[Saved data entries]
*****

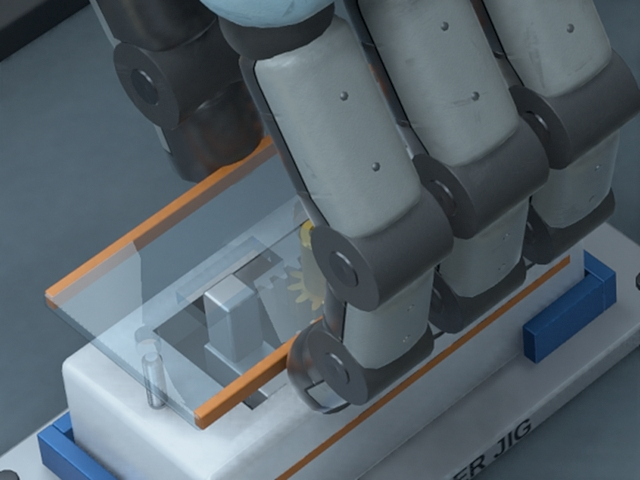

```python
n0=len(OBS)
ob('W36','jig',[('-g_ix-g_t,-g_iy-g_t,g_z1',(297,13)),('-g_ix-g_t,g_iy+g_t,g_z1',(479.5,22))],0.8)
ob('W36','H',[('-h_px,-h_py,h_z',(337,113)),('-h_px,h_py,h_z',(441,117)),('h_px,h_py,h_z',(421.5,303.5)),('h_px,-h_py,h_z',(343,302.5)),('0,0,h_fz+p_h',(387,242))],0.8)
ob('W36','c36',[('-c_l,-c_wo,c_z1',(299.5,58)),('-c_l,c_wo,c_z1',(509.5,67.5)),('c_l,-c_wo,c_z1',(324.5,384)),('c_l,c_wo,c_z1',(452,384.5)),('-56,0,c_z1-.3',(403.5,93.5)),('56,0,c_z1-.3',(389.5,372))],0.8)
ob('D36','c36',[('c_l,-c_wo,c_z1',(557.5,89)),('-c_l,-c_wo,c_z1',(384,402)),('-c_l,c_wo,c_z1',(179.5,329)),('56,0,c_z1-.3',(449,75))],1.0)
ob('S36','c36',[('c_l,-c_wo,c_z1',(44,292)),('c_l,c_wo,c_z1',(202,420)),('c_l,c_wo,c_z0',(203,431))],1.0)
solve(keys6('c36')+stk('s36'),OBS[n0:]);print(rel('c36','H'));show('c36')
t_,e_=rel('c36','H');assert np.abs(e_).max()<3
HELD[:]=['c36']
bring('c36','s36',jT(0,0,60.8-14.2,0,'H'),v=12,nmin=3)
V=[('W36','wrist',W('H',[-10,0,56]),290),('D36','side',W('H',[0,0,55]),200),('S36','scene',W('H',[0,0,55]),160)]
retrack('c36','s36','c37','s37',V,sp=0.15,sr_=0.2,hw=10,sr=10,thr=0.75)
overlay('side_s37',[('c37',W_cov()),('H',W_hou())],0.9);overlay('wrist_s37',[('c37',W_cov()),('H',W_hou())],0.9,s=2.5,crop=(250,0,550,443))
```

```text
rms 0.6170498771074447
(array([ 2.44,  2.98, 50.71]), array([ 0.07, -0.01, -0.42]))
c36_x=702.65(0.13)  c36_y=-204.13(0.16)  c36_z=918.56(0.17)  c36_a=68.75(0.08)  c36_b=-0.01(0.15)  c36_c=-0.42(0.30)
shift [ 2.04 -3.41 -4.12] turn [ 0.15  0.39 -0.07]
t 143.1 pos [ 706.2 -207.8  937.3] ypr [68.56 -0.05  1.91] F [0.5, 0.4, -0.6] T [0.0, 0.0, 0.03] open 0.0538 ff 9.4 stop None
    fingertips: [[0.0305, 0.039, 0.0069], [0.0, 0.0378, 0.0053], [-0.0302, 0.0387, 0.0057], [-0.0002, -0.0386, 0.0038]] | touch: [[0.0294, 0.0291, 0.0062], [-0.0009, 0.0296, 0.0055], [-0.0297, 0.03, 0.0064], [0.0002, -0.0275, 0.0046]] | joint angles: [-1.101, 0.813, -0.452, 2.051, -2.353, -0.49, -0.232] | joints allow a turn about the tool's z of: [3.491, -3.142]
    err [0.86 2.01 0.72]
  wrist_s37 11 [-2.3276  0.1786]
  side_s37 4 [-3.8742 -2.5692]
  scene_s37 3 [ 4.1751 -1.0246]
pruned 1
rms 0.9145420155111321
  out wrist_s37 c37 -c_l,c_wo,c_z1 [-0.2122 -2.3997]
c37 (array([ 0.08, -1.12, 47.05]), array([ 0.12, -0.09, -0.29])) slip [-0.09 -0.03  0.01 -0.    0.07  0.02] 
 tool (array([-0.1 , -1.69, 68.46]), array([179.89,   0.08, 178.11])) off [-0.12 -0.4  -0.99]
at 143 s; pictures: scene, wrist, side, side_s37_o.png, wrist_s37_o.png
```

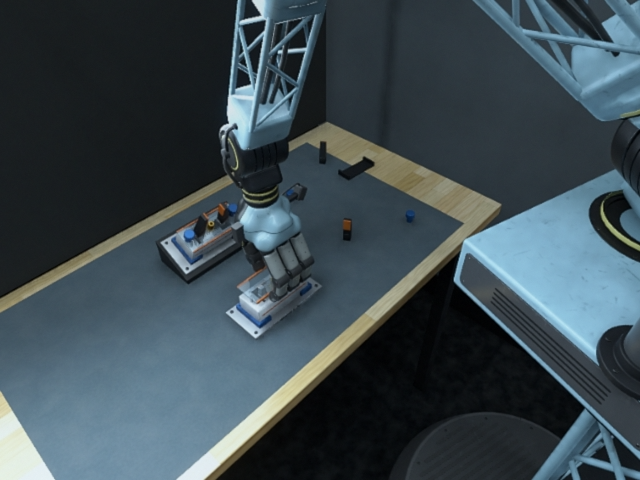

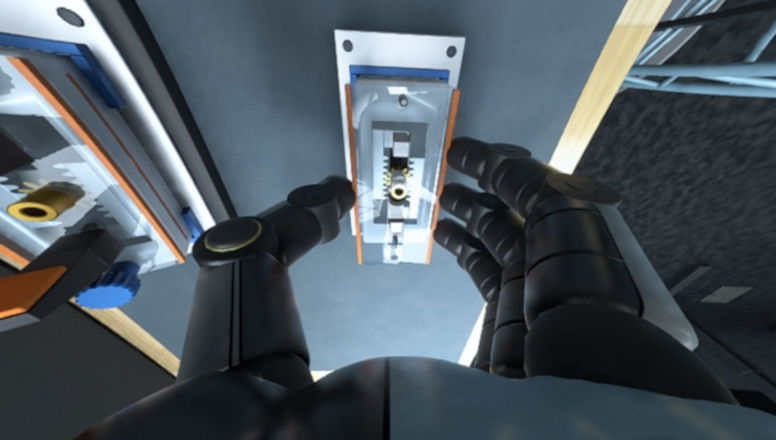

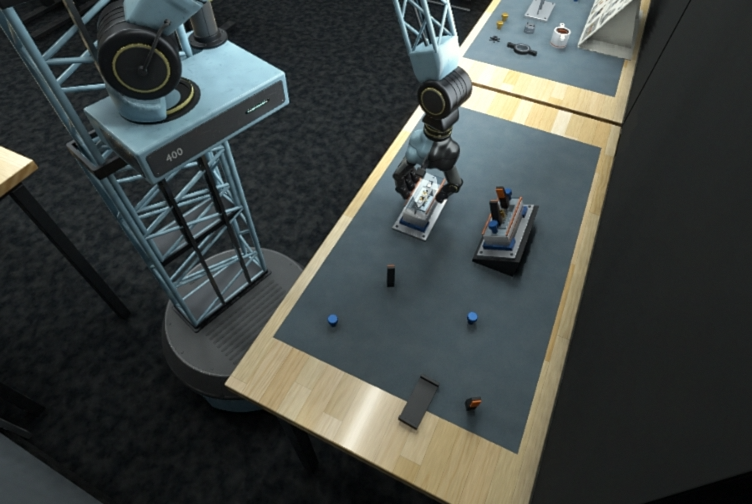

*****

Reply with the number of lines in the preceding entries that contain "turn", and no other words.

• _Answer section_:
2